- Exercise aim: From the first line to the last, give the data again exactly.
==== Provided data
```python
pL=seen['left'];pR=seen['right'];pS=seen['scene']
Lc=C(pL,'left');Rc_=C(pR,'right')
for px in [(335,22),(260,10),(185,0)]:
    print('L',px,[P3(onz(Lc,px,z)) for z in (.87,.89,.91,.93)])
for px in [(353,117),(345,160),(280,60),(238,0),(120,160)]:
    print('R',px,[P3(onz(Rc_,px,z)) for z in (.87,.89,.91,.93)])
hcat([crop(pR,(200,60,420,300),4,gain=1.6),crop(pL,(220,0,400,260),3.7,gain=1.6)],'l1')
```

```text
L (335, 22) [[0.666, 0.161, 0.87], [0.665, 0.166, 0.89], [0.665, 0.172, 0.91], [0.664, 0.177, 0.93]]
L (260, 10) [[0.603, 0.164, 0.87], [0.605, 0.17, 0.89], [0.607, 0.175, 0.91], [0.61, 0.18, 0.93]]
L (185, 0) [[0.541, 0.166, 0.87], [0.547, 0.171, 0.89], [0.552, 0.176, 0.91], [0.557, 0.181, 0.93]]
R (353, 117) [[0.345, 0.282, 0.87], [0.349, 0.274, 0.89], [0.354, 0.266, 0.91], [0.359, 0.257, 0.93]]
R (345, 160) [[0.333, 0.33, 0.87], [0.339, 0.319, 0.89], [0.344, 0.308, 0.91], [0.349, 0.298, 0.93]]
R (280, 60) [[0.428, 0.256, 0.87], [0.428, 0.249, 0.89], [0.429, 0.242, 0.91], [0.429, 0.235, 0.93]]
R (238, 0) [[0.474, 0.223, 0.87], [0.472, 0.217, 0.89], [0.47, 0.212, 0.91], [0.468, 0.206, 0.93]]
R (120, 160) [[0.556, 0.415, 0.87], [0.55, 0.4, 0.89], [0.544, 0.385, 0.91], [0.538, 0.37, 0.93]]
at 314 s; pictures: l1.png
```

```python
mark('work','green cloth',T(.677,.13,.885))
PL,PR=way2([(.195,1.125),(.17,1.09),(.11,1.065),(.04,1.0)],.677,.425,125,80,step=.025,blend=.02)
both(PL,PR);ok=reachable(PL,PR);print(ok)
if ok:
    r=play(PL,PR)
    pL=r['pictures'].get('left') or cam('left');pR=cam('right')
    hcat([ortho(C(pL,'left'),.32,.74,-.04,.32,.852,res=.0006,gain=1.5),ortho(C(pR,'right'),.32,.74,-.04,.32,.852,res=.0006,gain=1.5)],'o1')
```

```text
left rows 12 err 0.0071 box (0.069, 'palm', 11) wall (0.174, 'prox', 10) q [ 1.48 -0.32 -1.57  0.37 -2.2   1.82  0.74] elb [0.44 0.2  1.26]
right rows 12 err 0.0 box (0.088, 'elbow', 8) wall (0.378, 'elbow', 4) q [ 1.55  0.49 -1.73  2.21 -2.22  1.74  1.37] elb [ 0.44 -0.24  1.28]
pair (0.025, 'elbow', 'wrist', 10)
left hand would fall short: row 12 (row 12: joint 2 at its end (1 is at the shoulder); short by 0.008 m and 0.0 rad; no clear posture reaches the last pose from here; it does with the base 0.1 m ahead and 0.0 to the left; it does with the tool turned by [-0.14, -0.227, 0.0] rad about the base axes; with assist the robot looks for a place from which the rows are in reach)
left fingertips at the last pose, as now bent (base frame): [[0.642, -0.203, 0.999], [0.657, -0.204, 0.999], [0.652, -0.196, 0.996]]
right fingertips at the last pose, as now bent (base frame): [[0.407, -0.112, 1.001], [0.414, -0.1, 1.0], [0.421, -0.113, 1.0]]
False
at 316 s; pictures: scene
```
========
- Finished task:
```python
pL=seen['left'];pR=seen['right'];pS=seen['scene']
Lc=C(pL,'left');Rc_=C(pR,'right')
for px in [(335,22),(260,10),(185,0)]:
    print('L',px,[P3(onz(Lc,px,z)) for z in (.87,.89,.91,.93)])
for px in [(353,117),(345,160),(280,60),(238,0),(120,160)]:
    print('R',px,[P3(onz(Rc_,px,z)) for z in (.87,.89,.91,.93)])
hcat([crop(pR,(200,60,420,300),4,gain=1.6),crop(pL,(220,0,400,260),3.7,gain=1.6)],'l1')
```

```text
L (335, 22) [[0.666, 0.161, 0.87], [0.665, 0.166, 0.89], [0.665, 0.172, 0.91], [0.664, 0.177, 0.93]]
L (260, 10) [[0.603, 0.164, 0.87], [0.605, 0.17, 0.89], [0.607, 0.175, 0.91], [0.61, 0.18, 0.93]]
L (185, 0) [[0.541, 0.166, 0.87], [0.547, 0.171, 0.89], [0.552, 0.176, 0.91], [0.557, 0.181, 0.93]]
R (353, 117) [[0.345, 0.282, 0.87], [0.349, 0.274, 0.89], [0.354, 0.266, 0.91], [0.359, 0.257, 0.93]]
R (345, 160) [[0.333, 0.33, 0.87], [0.339, 0.319, 0.89], [0.344, 0.308, 0.91], [0.349, 0.298, 0.93]]
R (280, 60) [[0.428, 0.256, 0.87], [0.428, 0.249, 0.89], [0.429, 0.242, 0.91], [0.429, 0.235, 0.93]]
R (238, 0) [[0.474, 0.223, 0.87], [0.472, 0.217, 0.89], [0.47, 0.212, 0.91], [0.468, 0.206, 0.93]]
R (120, 160) [[0.556, 0.415, 0.87], [0.55, 0.4, 0.89], [0.544, 0.385, 0.91], [0.538, 0.37, 0.93]]
at 314 s; pictures: l1.png
```

```python
mark('work','green cloth',T(.677,.13,.885))
PL,PR=way2([(.195,1.125),(.17,1.09),(.11,1.065),(.04,1.0)],.677,.425,125,80,step=.025,blend=.02)
both(PL,PR);ok=reachable(PL,PR);print(ok)
if ok:
    r=play(PL,PR)
    pL=r['pictures'].get('left') or cam('left');pR=cam('right')
    hcat([ortho(C(pL,'left'),.32,.74,-.04,.32,.852,res=.0006,gain=1.5),ortho(C(pR,'right'),.32,.74,-.04,.32,.852,res=.0006,gain=1.5)],'o1')
```

```text
left rows 12 err 0.0071 box (0.069, 'palm', 11) wall (0.174, 'prox', 10) q [ 1.48 -0.32 -1.57  0.37 -2.2   1.82  0.74] elb [0.44 0.2  1.26]
right rows 12 err 0.0 box (0.088, 'elbow', 8) wall (0.378, 'elbow', 4) q [ 1.55  0.49 -1.73  2.21 -2.22  1.74  1.37] elb [ 0.44 -0.24  1.28]
pair (0.025, 'elbow', 'wrist', 10)
left hand would fall short: row 12 (row 12: joint 2 at its end (1 is at the shoulder); short by 0.008 m and 0.0 rad; no clear posture reaches the last pose from here; it does with the base 0.1 m ahead and 0.0 to the left; it does with the tool turned by [-0.14, -0.227, 0.0] rad about the base axes; with assist the robot looks for a place from which the rows are in reach)
left fingertips at the last pose, as now bent (base frame): [[0.642, -0.203, 0.999], [0.657, -0.204, 0.999], [0.652, -0.196, 0.996]]
right fingertips at the last pose, as now bent (base frame): [[0.407, -0.112, 1.001], [0.414, -0.1, 1.0], [0.421, -0.113, 1.0]]
False
at 316 s; pictures: scene
```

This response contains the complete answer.